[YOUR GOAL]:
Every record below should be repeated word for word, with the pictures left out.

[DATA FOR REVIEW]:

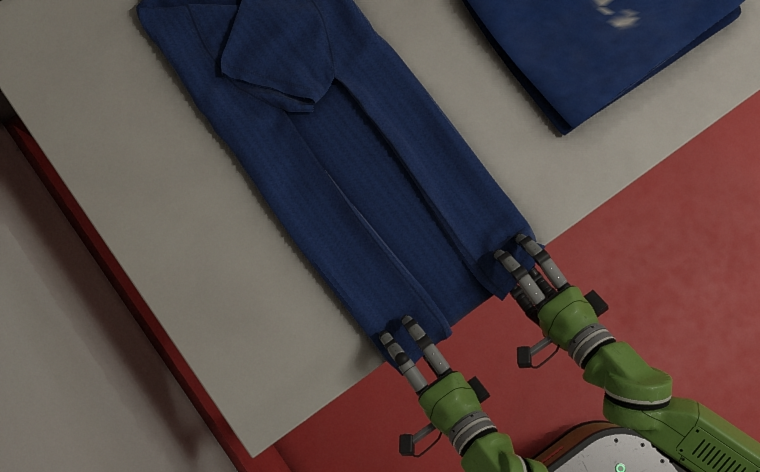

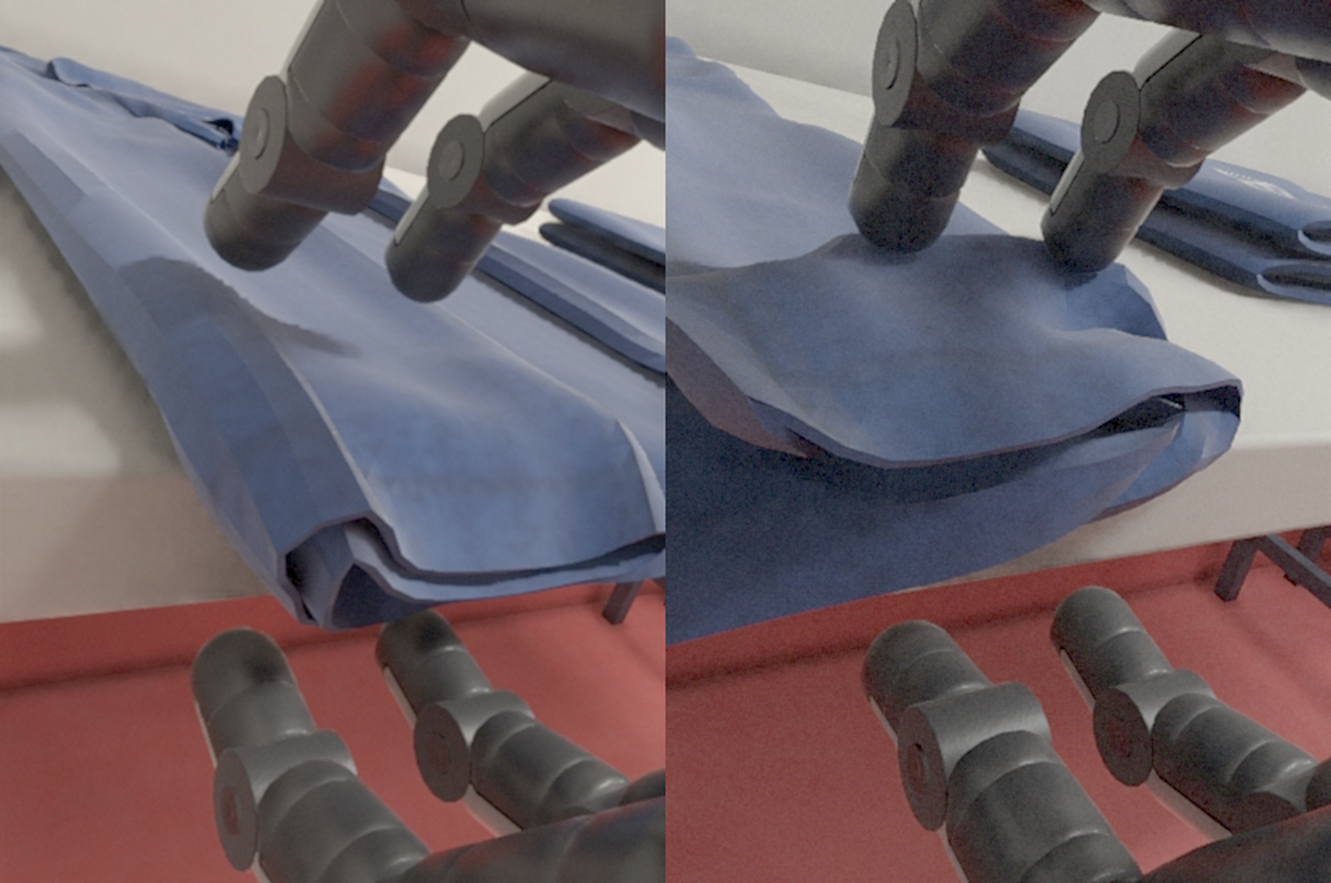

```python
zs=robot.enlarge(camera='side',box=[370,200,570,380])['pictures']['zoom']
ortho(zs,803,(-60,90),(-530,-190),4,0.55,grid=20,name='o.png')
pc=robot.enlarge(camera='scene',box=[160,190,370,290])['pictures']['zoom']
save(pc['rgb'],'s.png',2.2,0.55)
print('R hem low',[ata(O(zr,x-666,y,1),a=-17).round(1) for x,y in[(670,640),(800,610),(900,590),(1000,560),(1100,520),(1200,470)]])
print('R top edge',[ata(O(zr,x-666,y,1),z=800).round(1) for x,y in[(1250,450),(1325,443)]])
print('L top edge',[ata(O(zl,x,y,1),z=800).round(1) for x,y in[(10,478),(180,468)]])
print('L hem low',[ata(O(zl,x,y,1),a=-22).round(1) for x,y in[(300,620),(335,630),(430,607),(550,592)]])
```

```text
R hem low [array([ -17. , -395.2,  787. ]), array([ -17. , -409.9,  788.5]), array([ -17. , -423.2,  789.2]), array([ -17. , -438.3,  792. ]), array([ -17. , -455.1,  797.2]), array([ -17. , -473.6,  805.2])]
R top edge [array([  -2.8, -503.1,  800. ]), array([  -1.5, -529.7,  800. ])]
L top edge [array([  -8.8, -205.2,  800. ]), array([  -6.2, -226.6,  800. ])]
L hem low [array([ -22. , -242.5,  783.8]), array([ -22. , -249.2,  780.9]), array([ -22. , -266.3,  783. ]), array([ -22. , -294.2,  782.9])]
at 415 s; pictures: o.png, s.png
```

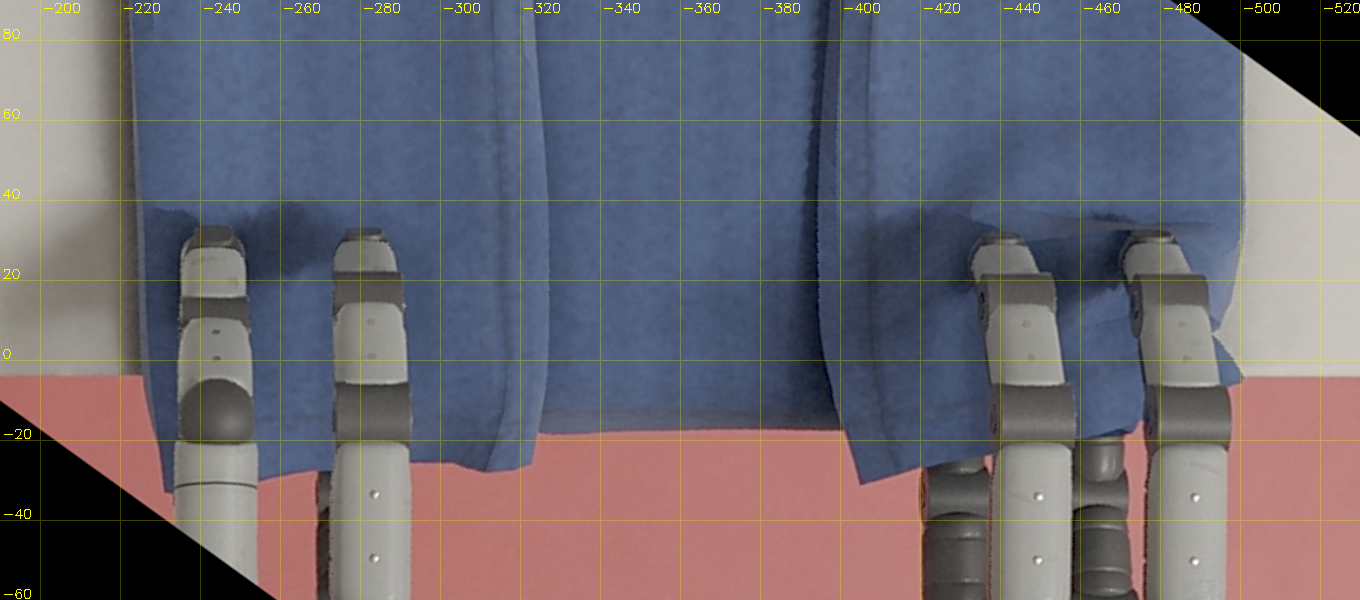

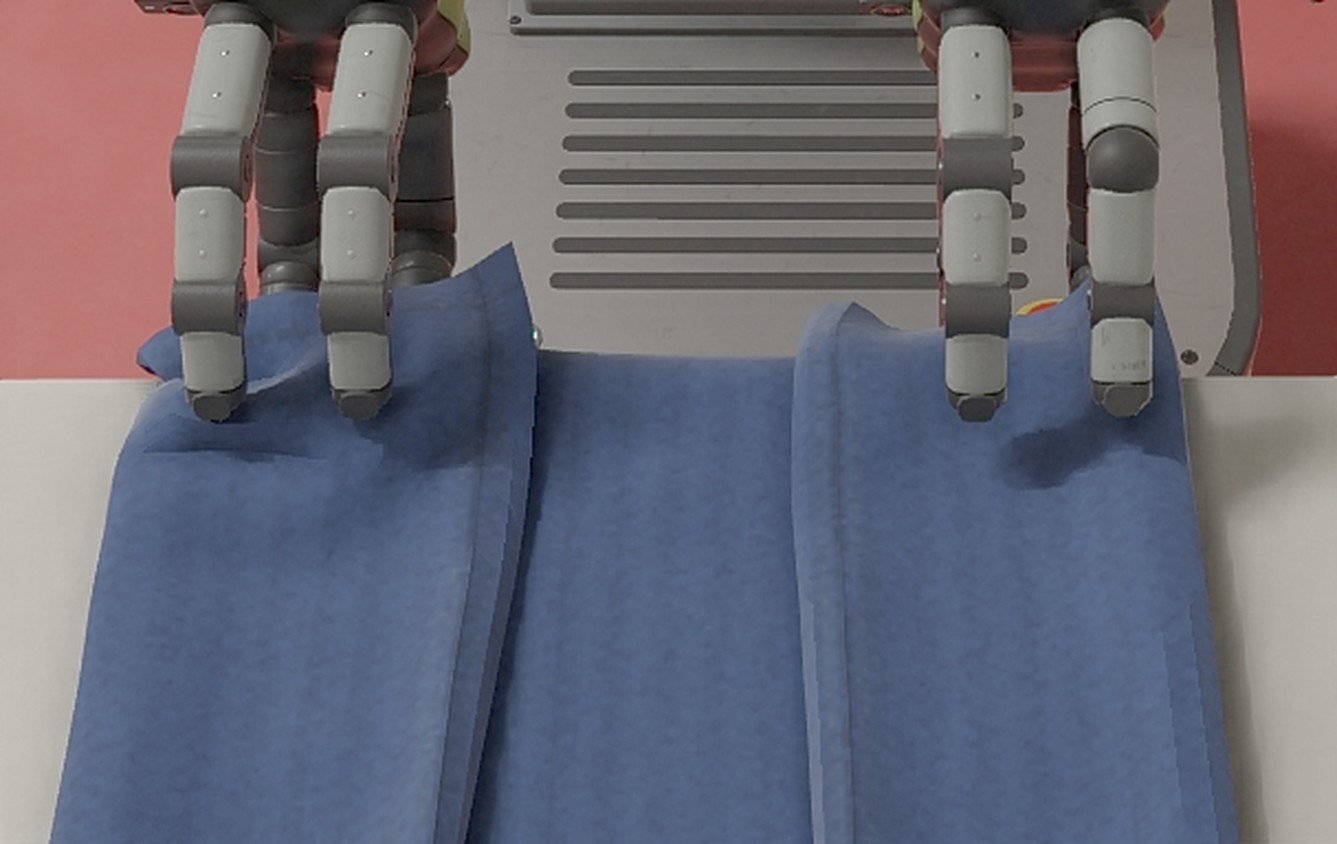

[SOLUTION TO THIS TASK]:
```python
zs=robot.enlarge(camera='side',box=[370,200,570,380])['pictures']['zoom']
ortho(zs,803,(-60,90),(-530,-190),4,0.55,grid=20,name='o.png')
pc=robot.enlarge(camera='scene',box=[160,190,370,290])['pictures']['zoom']
save(pc['rgb'],'s.png',2.2,0.55)
print('R hem low',[ata(O(zr,x-666,y,1),a=-17).round(1) for x,y in[(670,640),(800,610),(900,590),(1000,560),(1100,520),(1200,470)]])
print('R top edge',[ata(O(zr,x-666,y,1),z=800).round(1) for x,y in[(1250,450),(1325,443)]])
print('L top edge',[ata(O(zl,x,y,1),z=800).round(1) for x,y in[(10,478),(180,468)]])
print('L hem low',[ata(O(zl,x,y,1),a=-22).round(1) for x,y in[(300,620),(335,630),(430,607),(550,592)]])
```

```text
R hem low [array([ -17. , -395.2,  787. ]), array([ -17. , -409.9,  788.5]), array([ -17. , -423.2,  789.2]), array([ -17. , -438.3,  792. ]), array([ -17. , -455.1,  797.2]), array([ -17. , -473.6,  805.2])]
R top edge [array([  -2.8, -503.1,  800. ]), array([  -1.5, -529.7,  800. ])]
L top edge [array([  -8.8, -205.2,  800. ]), array([  -6.2, -226.6,  800. ])]
L hem low [array([ -22. , -242.5,  783.8]), array([ -22. , -249.2,  780.9]), array([ -22. , -266.3,  783. ]), array([ -22. , -294.2,  782.9])]
at 415 s; pictures: o.png, s.png
```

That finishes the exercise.